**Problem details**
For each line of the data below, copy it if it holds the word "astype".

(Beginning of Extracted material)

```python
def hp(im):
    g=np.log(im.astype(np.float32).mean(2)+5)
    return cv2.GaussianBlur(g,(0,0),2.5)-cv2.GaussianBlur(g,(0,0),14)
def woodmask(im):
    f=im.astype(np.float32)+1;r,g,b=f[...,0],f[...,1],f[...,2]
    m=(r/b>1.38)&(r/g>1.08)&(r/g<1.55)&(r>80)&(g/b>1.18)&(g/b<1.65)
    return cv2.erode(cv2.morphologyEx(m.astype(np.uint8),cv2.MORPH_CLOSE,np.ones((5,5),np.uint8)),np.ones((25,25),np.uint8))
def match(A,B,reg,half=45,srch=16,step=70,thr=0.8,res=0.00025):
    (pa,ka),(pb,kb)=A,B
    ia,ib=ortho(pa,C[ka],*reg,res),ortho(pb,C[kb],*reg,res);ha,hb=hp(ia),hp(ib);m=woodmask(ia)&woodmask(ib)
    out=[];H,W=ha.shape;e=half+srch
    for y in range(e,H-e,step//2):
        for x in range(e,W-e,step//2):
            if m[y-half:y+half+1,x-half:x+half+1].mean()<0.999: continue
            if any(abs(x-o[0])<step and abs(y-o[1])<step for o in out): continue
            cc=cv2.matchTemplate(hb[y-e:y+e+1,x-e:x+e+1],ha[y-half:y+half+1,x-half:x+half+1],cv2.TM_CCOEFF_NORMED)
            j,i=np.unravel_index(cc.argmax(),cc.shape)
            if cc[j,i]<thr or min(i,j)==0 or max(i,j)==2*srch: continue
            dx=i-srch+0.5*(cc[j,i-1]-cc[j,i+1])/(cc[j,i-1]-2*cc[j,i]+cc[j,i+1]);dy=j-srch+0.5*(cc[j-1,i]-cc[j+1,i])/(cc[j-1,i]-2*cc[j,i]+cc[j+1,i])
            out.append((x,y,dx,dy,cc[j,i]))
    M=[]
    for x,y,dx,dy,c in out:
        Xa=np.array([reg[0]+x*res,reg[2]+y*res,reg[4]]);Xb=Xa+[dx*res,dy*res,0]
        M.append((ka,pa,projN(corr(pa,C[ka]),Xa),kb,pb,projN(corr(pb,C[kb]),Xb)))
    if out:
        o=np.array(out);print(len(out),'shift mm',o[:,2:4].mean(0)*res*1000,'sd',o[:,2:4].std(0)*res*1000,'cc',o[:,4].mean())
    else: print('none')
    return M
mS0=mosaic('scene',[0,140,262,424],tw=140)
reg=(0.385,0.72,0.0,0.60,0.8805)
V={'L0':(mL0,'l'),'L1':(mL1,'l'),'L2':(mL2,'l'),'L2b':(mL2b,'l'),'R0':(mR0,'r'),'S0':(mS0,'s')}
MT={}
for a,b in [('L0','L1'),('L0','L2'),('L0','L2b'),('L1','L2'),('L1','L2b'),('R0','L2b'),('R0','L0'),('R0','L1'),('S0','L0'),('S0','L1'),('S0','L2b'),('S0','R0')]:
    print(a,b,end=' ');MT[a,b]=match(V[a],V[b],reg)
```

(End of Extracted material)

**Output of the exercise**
    g=np.log(im.astype(np.float32).mean(2)+5)
    f=im.astype(np.float32)+1;r,g,b=f[...,0],f[...,1],f[...,2]
    return cv2.erode(cv2.morphologyEx(m.astype(np.uint8),cv2.MORPH_CLOSE,np.ones((5,5),np.uint8)),np.ones((25,25),np.uint8))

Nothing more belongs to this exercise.